It’s no secret that so many larger companies are turning to automated résumé screener software to cut down the initial pool of job applicants. So it’s understandable why you might feel to need to play games or be creative in order to get noticed.
But loading up your résumé with meaningless buzzwords — and trying to “seamlessly” incorporate them throughout your entire résumé — isn’t necessarily the best way to go about it, says Laszlo Bock, Google’s head of human resources.
[I]f you’re in a technical field, have a section where you list all your programming languages. If you’re in other professions, you may want to extract the buzzwords from the job posting and have a “skills” section (doesn’t matter what you call it) where you can park your laundry list of jargon. Don’t waste space on verbs. Just have a list. Save your compelling writing for the bullet points under each job.
Look at the job posting for the position you’re applying for and make note of specific adjectives mentioned. If they apply to you, include them.
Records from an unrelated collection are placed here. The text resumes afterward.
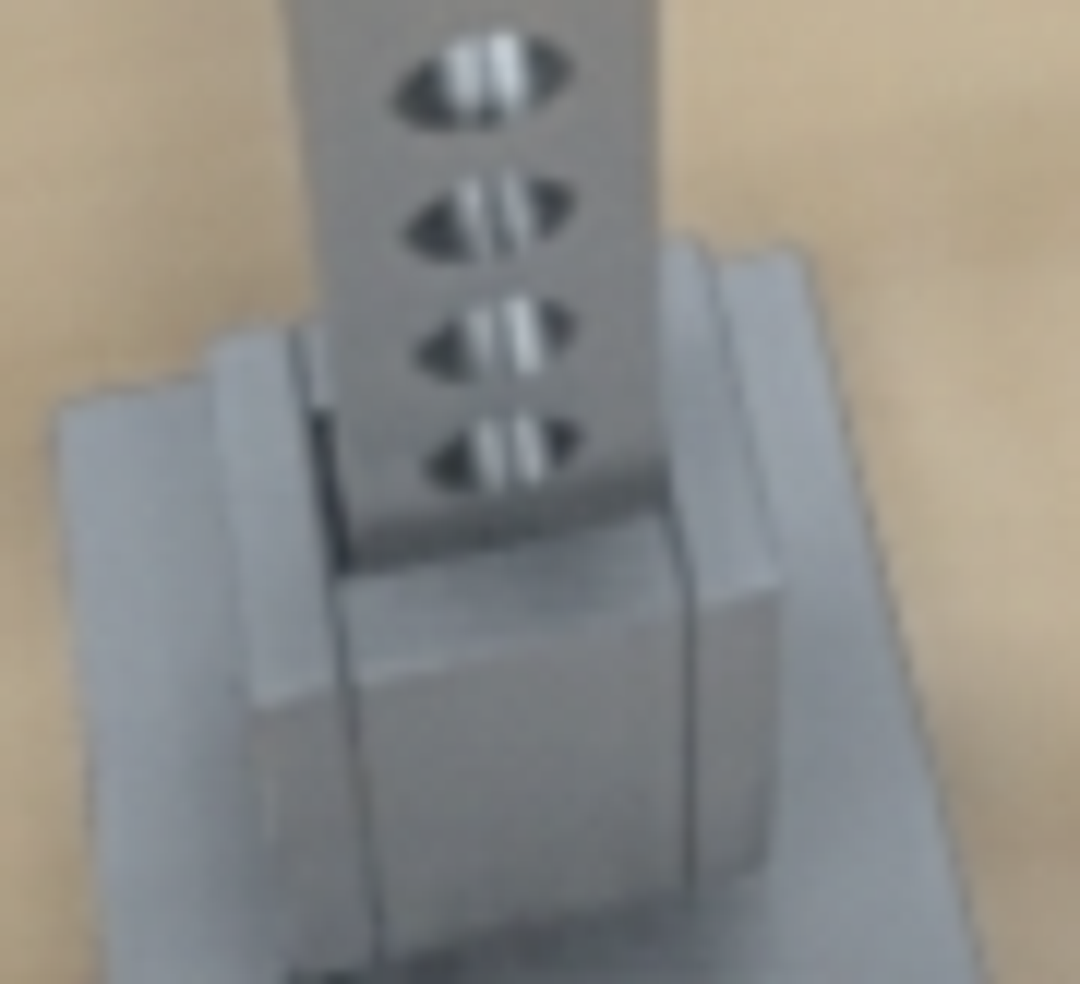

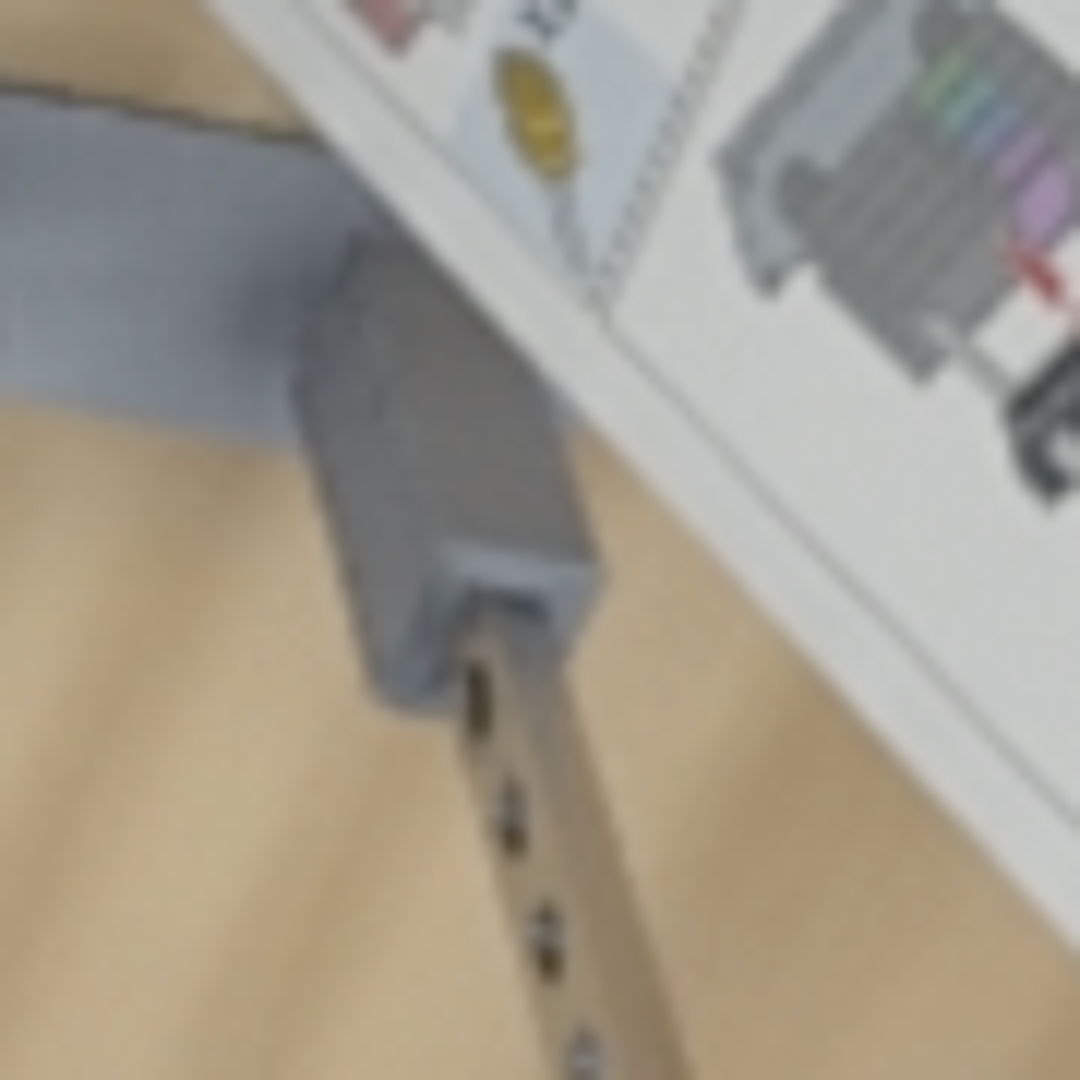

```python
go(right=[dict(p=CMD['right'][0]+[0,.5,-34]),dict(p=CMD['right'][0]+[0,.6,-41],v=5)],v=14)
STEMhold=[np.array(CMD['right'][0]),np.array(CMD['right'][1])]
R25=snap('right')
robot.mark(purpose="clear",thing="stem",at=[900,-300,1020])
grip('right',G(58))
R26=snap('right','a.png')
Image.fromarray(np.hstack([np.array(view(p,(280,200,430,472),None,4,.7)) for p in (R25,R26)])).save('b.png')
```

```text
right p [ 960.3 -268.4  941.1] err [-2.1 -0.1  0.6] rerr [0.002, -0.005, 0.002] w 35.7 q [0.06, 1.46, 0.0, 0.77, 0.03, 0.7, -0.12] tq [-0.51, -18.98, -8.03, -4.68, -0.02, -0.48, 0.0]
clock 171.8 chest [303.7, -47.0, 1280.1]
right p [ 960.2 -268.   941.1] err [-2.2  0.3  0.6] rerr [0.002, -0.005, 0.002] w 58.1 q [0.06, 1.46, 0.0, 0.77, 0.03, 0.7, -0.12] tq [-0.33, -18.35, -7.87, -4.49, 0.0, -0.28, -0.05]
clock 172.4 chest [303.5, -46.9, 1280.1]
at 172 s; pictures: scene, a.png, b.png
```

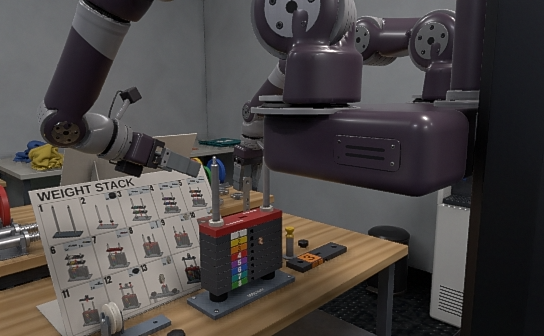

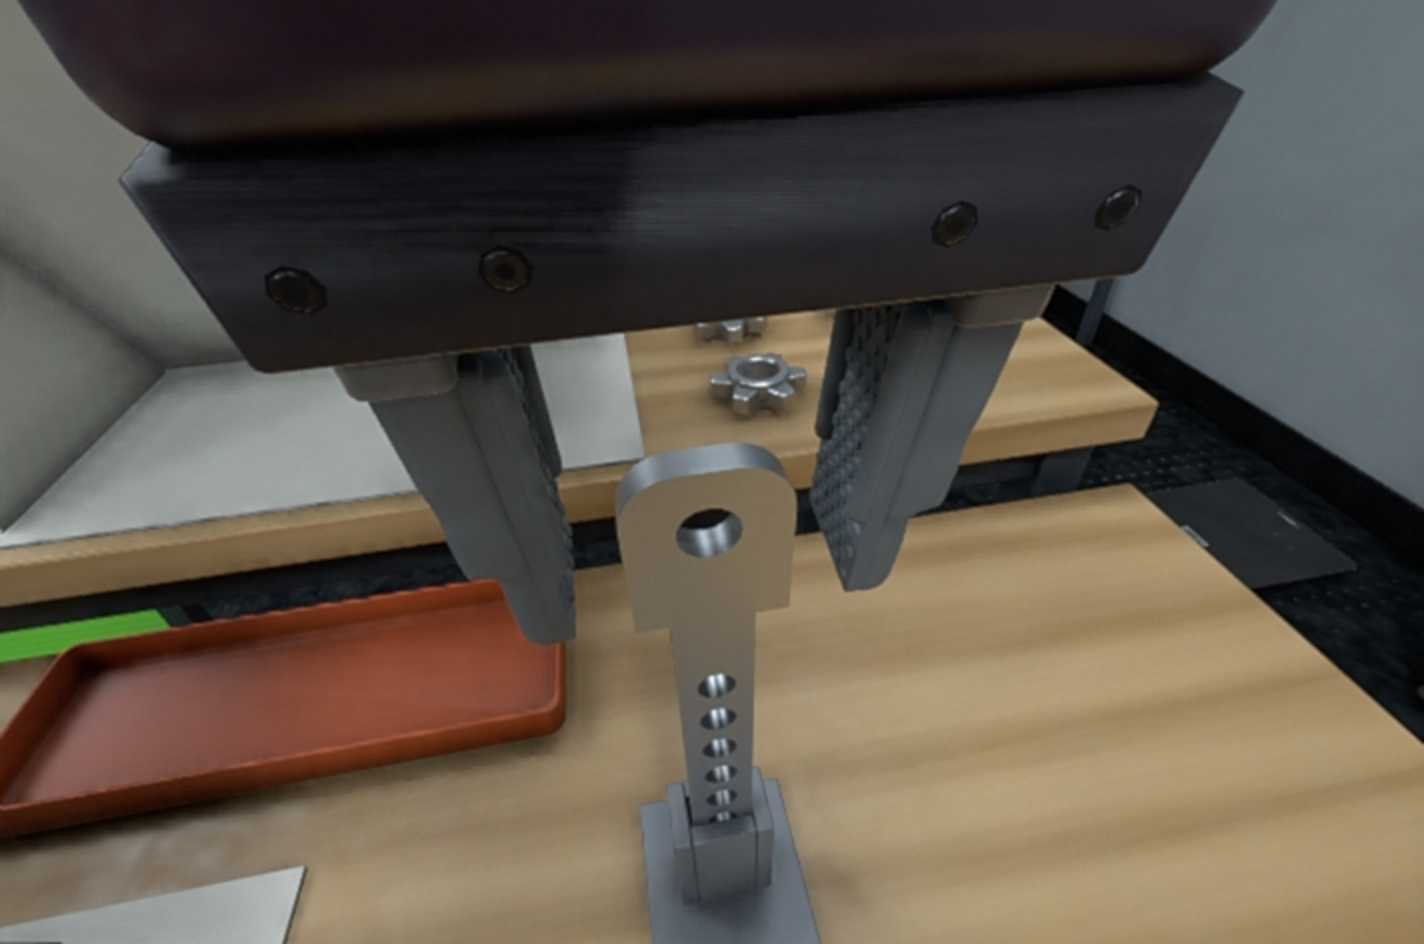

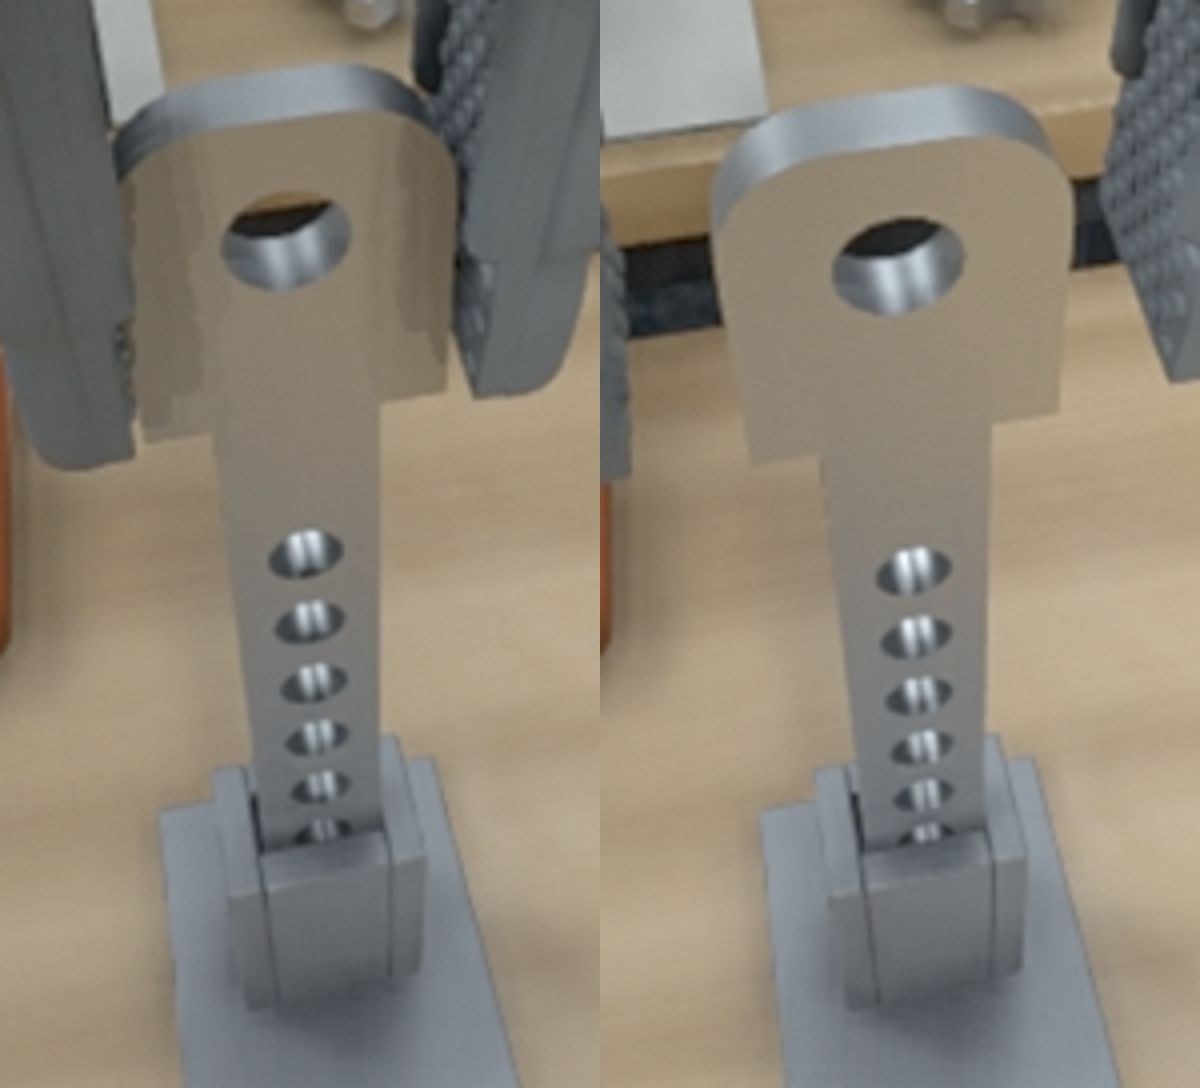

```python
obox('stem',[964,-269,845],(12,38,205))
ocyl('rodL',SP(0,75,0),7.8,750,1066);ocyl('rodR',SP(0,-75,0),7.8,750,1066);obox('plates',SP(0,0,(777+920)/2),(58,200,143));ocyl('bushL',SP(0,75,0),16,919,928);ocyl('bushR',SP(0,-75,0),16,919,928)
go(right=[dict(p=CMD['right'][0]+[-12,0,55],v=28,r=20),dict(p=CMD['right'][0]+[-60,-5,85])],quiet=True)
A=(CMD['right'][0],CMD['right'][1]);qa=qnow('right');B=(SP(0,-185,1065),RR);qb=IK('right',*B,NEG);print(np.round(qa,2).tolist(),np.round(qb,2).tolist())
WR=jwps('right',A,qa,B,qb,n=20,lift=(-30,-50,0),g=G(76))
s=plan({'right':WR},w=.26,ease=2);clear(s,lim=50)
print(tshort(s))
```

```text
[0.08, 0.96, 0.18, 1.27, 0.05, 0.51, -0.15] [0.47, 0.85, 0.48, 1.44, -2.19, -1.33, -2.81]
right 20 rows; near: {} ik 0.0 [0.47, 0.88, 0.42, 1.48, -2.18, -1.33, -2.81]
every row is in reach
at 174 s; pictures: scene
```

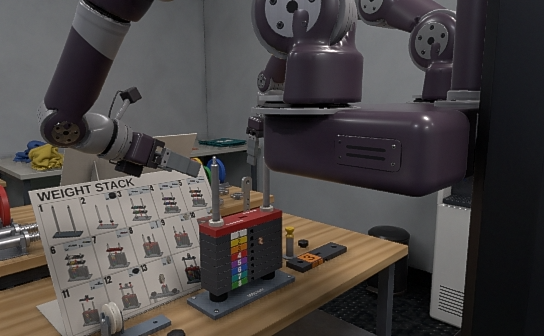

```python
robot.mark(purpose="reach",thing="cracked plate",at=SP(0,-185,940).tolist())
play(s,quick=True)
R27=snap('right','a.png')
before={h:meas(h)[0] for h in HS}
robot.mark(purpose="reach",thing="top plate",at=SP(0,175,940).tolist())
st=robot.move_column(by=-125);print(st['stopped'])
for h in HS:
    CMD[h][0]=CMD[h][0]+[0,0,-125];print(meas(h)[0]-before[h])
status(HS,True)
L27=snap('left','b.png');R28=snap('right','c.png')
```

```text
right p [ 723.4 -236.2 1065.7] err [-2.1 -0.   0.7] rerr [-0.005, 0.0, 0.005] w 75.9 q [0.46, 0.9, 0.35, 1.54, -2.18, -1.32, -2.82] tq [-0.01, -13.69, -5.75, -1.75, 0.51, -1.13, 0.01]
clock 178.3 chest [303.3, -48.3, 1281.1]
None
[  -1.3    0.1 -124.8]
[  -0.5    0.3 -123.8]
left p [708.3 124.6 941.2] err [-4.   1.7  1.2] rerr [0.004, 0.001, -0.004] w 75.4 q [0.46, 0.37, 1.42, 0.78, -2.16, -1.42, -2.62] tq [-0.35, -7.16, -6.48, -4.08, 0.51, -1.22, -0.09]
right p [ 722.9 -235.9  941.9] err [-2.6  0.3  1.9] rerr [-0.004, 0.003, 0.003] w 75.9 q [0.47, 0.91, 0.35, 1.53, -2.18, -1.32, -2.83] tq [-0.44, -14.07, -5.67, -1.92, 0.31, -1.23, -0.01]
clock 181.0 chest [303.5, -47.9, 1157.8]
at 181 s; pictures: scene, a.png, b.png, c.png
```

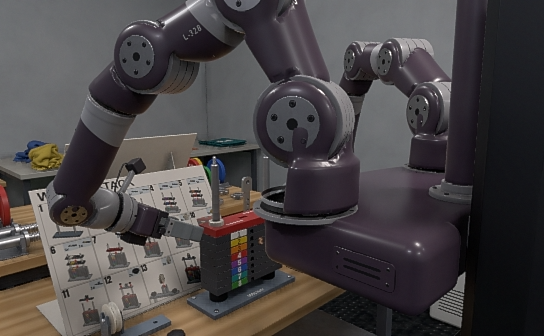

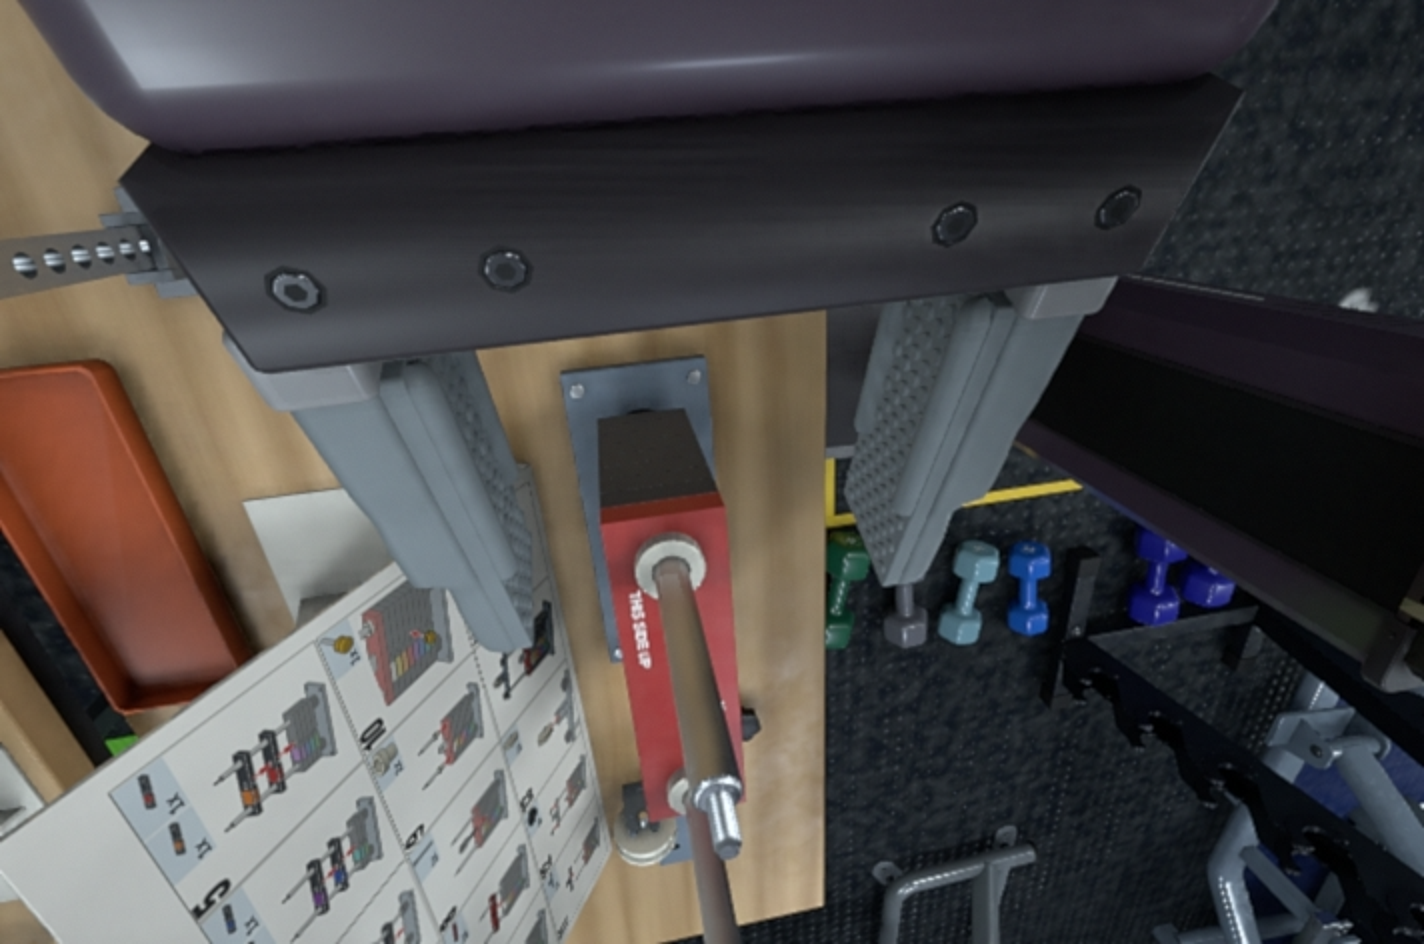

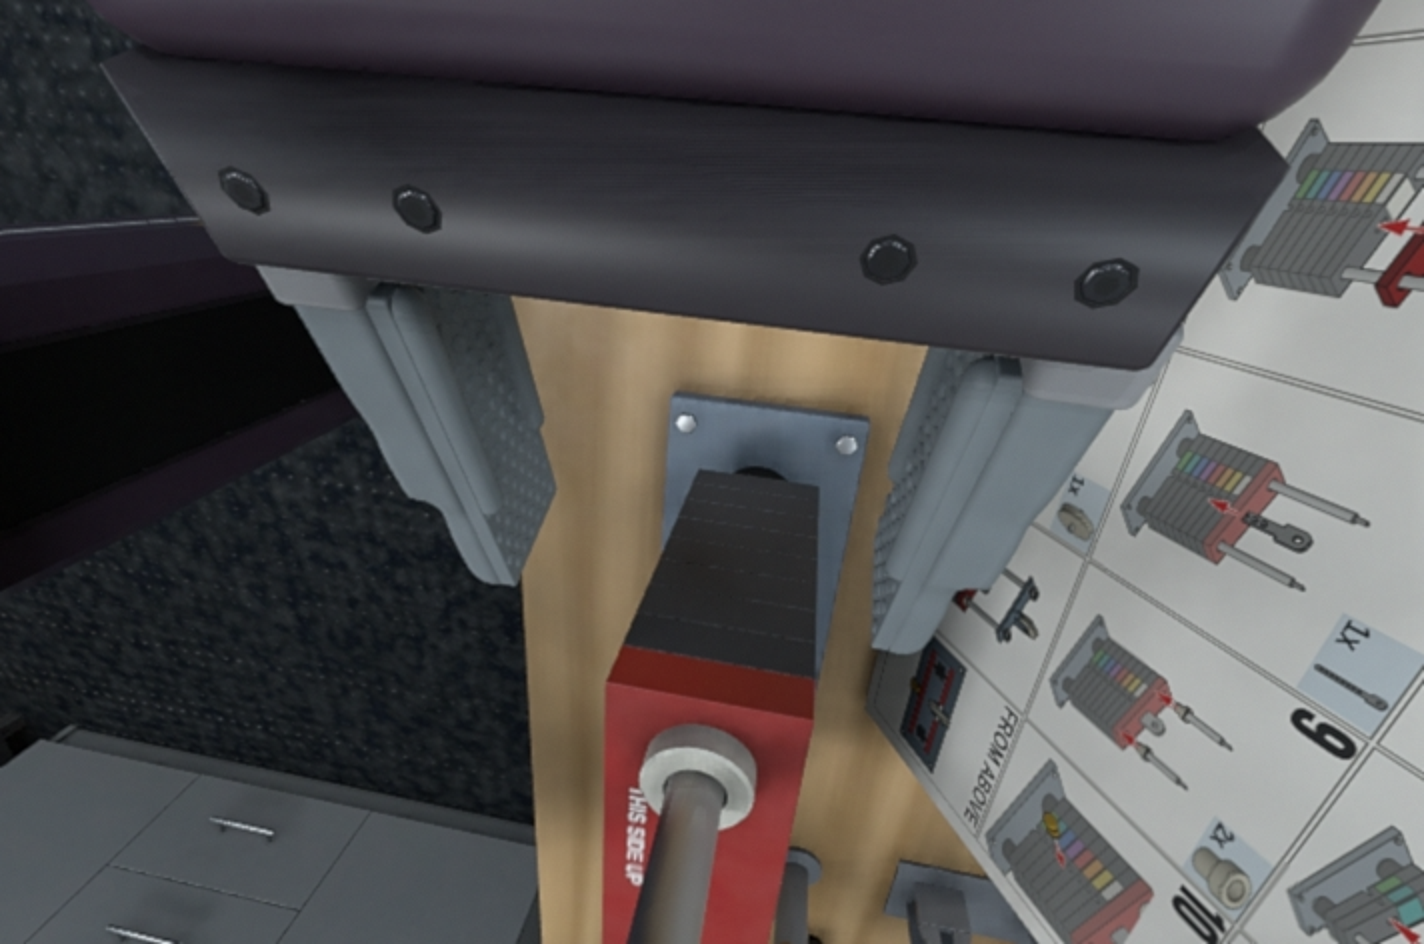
Jobs site ZipRecruiter analysed 3 million résumés last year and discovered there were three themes that caught the attention of not only bots, but human recruiters as well:
[W]e found that words that implied management skills (not necessarily as a manager: time management is an example of a management skill everyone needs to have), a proactive stance towards working (“responsible,” “support,” and “client;” speak to that) and problem solving skills (“data,” “analysis,” and “operation”) were the most highly rated.
That said, don’t be dishonest about what you include, and don’t have your skills section be an incomprehensible mishmash of keywords.
Your goal is to get noticed, whether by a computer program or an HR rep with an inbox full of résumés and little time, and then you can let your personality shine through in follow-up interviews.